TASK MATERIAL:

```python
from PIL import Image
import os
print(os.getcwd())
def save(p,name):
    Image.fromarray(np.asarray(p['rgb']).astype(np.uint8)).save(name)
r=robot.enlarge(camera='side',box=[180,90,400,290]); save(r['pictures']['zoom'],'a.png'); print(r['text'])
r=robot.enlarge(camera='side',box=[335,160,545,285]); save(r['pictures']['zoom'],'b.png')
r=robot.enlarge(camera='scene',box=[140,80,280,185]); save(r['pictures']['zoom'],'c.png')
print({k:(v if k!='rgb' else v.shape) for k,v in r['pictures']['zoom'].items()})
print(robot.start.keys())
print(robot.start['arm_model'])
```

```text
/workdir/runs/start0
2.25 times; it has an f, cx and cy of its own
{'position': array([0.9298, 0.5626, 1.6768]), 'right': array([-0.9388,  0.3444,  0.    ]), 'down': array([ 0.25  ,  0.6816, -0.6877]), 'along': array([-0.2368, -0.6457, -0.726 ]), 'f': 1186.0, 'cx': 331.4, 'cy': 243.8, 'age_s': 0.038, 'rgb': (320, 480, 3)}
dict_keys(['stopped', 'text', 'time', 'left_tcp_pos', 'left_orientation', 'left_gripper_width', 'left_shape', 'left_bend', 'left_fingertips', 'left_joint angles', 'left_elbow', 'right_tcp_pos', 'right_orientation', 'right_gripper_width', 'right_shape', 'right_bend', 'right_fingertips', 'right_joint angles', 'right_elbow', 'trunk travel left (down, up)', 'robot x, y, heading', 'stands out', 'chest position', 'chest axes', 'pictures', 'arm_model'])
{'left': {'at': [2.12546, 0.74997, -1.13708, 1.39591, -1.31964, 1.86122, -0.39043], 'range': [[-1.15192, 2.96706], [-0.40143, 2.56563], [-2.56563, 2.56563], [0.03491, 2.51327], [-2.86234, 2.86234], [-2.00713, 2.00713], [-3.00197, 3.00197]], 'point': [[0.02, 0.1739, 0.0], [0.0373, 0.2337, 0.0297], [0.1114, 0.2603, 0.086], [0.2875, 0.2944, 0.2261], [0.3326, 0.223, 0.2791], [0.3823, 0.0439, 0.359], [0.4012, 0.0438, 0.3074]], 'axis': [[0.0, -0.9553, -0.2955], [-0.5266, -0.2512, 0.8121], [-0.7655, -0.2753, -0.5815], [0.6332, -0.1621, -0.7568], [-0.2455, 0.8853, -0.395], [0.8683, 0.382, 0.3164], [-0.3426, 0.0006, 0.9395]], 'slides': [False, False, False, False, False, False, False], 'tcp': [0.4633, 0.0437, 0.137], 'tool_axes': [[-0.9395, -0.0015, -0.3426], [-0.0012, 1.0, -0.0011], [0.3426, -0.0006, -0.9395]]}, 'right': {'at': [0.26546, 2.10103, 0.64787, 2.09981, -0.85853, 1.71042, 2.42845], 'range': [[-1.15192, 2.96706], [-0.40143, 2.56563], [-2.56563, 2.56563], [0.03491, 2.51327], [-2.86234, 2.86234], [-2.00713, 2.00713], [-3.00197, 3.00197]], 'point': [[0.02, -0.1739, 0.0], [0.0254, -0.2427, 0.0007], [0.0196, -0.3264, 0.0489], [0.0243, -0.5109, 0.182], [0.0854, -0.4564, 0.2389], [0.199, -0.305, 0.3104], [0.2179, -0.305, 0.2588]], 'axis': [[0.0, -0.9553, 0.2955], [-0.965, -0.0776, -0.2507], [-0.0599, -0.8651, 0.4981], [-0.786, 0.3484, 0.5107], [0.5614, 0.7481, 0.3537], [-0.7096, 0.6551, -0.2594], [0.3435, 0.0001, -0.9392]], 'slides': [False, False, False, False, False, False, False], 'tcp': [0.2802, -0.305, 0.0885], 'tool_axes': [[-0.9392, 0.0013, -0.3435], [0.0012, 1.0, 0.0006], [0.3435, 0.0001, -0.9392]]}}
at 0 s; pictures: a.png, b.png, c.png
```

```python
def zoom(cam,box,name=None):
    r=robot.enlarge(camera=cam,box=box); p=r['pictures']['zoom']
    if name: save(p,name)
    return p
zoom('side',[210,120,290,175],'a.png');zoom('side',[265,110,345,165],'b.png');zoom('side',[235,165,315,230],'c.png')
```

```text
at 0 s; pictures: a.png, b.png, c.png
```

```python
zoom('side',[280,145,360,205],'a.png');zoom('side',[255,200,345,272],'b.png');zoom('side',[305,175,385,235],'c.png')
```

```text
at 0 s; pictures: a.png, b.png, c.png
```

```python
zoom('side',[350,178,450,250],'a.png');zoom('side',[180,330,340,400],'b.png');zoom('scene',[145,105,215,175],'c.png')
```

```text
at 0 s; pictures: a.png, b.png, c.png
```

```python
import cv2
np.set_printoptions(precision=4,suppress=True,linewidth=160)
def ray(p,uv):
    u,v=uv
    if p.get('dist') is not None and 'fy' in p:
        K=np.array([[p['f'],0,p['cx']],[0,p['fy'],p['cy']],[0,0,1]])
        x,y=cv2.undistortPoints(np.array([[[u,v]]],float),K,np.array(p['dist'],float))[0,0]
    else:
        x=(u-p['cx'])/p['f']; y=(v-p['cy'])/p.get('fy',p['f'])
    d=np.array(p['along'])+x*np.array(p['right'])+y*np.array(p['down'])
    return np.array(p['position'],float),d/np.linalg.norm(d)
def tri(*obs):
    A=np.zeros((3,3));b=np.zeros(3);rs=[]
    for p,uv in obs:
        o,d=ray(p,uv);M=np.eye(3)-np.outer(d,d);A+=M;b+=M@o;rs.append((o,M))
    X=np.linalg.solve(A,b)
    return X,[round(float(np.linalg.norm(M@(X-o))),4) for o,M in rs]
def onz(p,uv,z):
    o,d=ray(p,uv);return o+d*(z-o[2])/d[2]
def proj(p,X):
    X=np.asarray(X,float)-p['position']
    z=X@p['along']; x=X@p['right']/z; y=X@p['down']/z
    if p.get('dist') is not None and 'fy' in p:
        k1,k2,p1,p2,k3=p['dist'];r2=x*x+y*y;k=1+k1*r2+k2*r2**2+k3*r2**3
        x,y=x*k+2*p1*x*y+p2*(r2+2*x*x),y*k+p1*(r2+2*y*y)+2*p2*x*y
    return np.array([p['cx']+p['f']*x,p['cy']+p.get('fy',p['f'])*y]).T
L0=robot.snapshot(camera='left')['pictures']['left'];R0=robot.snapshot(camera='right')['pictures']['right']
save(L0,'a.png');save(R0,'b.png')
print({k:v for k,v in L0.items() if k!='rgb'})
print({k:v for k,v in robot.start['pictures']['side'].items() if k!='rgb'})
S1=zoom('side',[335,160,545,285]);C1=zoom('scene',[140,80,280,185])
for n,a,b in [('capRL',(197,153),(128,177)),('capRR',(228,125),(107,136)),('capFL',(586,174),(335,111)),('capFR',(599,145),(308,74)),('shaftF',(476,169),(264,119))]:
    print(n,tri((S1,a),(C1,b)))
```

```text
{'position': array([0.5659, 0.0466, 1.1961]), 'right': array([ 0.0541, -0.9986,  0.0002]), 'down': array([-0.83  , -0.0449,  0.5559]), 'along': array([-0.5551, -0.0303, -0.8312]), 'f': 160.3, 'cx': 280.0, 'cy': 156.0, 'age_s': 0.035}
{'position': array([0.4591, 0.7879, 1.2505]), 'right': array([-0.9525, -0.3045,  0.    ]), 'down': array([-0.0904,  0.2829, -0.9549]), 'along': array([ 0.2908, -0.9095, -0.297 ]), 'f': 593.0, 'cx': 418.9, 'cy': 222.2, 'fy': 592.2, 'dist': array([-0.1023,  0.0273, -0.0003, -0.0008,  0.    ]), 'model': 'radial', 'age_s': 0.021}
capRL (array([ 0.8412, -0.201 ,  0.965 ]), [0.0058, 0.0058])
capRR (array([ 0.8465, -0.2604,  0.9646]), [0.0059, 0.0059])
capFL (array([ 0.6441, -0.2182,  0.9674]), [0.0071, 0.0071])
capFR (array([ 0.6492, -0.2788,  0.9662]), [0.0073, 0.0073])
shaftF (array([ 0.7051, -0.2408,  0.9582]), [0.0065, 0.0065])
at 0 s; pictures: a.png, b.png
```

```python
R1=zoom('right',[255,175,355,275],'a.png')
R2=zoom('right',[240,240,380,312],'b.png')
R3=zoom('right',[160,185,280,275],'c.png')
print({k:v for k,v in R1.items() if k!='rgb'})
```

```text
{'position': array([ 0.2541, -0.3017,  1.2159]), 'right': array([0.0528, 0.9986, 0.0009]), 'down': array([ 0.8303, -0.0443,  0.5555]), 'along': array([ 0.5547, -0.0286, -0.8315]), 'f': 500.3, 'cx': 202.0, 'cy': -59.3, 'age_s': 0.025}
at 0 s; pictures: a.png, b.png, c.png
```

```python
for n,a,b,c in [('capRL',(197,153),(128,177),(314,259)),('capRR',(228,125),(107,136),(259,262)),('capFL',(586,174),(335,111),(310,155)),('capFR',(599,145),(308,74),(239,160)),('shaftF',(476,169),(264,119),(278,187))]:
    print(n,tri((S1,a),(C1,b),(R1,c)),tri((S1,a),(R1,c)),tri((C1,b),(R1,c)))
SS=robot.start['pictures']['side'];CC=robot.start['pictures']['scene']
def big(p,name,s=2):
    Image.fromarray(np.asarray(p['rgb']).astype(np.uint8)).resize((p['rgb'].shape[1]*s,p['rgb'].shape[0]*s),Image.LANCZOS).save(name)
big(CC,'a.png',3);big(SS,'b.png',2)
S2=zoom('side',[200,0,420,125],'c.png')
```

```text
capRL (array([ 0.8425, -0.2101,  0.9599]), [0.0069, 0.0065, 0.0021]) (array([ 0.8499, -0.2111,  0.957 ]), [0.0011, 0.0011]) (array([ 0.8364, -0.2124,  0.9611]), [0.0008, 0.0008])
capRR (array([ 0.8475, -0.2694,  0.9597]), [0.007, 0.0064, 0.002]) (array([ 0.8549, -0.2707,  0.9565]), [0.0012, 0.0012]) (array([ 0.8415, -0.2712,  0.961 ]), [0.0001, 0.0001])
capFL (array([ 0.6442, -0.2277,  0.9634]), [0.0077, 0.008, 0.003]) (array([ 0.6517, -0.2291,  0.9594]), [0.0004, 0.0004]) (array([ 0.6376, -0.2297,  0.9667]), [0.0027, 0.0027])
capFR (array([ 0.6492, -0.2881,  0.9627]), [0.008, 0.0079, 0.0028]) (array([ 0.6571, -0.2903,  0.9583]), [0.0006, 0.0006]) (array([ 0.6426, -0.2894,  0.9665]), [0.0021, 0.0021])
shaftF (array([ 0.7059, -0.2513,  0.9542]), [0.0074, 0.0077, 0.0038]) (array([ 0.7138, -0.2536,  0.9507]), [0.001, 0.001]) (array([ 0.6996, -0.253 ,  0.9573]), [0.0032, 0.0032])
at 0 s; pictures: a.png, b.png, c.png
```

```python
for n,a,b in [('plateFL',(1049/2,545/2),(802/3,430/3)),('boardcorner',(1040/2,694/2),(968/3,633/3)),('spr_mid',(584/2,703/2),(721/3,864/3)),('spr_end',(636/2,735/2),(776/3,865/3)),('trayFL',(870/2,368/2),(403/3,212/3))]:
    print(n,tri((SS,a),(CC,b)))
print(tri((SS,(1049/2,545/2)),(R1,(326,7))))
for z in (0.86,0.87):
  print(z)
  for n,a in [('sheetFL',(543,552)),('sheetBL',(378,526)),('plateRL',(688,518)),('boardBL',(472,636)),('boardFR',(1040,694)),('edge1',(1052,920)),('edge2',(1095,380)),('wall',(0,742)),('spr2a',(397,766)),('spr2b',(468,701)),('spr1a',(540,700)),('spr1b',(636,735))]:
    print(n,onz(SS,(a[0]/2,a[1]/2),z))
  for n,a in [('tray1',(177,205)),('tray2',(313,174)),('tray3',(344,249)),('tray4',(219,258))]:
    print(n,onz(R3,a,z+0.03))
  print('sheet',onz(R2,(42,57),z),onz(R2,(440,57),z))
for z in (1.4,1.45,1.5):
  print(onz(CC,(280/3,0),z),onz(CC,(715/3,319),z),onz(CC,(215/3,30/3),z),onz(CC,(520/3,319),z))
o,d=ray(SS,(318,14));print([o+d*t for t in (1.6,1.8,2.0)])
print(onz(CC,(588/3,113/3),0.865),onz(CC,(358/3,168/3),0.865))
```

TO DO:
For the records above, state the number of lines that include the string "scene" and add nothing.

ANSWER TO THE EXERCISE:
4